«En aquel tiempo, dijo Jesús a sus apóstoles: “Un discípulo no es más que su maestro, ni un esclavo más que su amo; ya le basta al discípulo con ser como su maestro, y al esclavo como su amo. Si al dueño de la casa lo han llamado Belzebú, ¡cuánto más a los criados! No les tengáis miedo, porque nada hay cubierto que no llegue a descubrirse; nada hay escondido que no llegue a saberse. Lo que os digo de noche decidlo en pleno día, y lo que escuchéis al oído, pregonadlo desde la azotea. No tengáis miedo a los que matan el cuerpo, pero no pueden matar el alma. No, temed al que puede destruir con el fuego alma y cuerpo. ¿No se venden un par de gorriones por unos cuartos? Y, sin embargo, ni uno solo cae al suelo sin que lo disponga vuestro Padre. Pues vosotros hasta los cabellos de la cabeza tenéis contados. Por eso, no tengáis miedo; no hay comparación entre vosotros y los gorriones. Si uno se pone de mi parte ante los hombres, yo también me pondré de su parte ante mi Padre del cielo. Y si uno me niega ante los hombres, yo también lo negaré ante mi Padre del cielo”». (Mt 10, 24-33)
El Evangelio de hoy hace brillar un principio esencial, fundamental para todo aquel que decide embarcarse en la llamada al discipulado, principio que se resume brevemente: el discípulo no está por encima del Maestro. Él, el Maestro, encarna la sabiduría del Padre (1Co 1,24); es por ello que el discípulo llega a ser sabio gracias a Él. En la misma línea, el Maestro es “autor de la Vida” (Hch 3,15); el discípulo, de Él la recibe. El Maestro es la Palabra hecha carne (Jn 1,14); el discípulo es, siguiendo con cierta libertad la intuición catequética de San Ignacio de Antioquía: la carne hecha Palabra.
Teniendo esto en cuenta, hacemos memoria de algo de lo que el Señor Jesús, el Maestro, nos dice, en cuanto discípulos, o bien, en camino de llegar a serlo: “Si al dueño de la casa le han llamado Beelzebul, ¡cuánto más a los de su casa!” —a los que viven con él.
Ser discípulo de Jesús implica comunión de camino y también de destino. En lo que respecta al camino, nuestra comunión con nuestro Maestro y Señor encuentra su razón de ser en, entre otras, estas palabras suyas: “Si fuerais del mundo, el mundo amaría lo suyo; pero, como no sois del mundo, porque yo al elegiros os he sacado del mundo, por eso os odia el mundo. Acordaos de la palabra que os he dicho: El siervo no es más que su Señor. Si a mí me han perseguido, también os perseguirán a vosotros…” (Jn 15,19-20).
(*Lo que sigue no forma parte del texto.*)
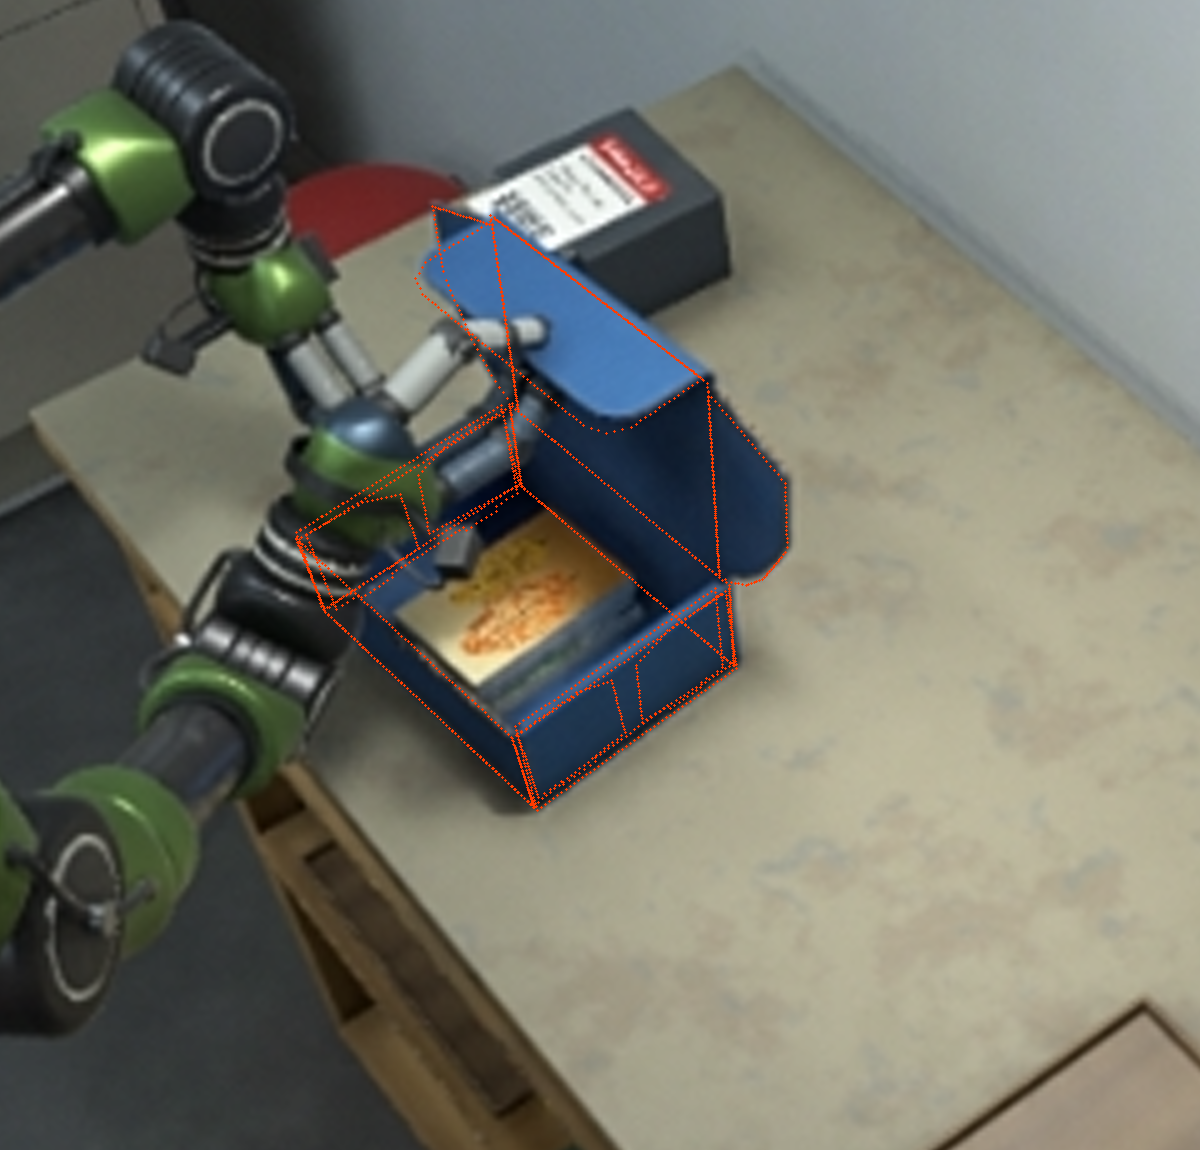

En lo que respecta a la comunión de destino, recogemos, con gozo incontenible, la confidencia que hizo Jesús al Padre durante la última cena: “Padre justo, el mundo no te ha conocido, pero yo te he conocido y estos han conocido que tú me has enviado. Yo les he dado a conocer tu Nombre y se lo seguiré dando a conocer, para que el amor con que tú me has amado esté en ellos y yo en ellos” (Jn 17,25-26).
A todo esto añadimos que, ante los ojos de Dios —su Padre y también el nuestro— valemos más que los lirios del campo y las aves del cielo, que está pendiente de cada uno de nuestros cabellos, por lo que… escuchémosle: No andéis, pues, preocupados diciendo: ¿Qué vamos a comer?, ¿qué vamos a beber?, ¿con qué vamos a vestirnos? Que por todas estas cosas se preocupan los gentiles; pues ya sabe vuestro Padre celestial que tenéis necesidad de todo eso. Buscad primero su Reino y su justicia, y todas esas cosas se os darán por añadidura” (Mt 6,31-33).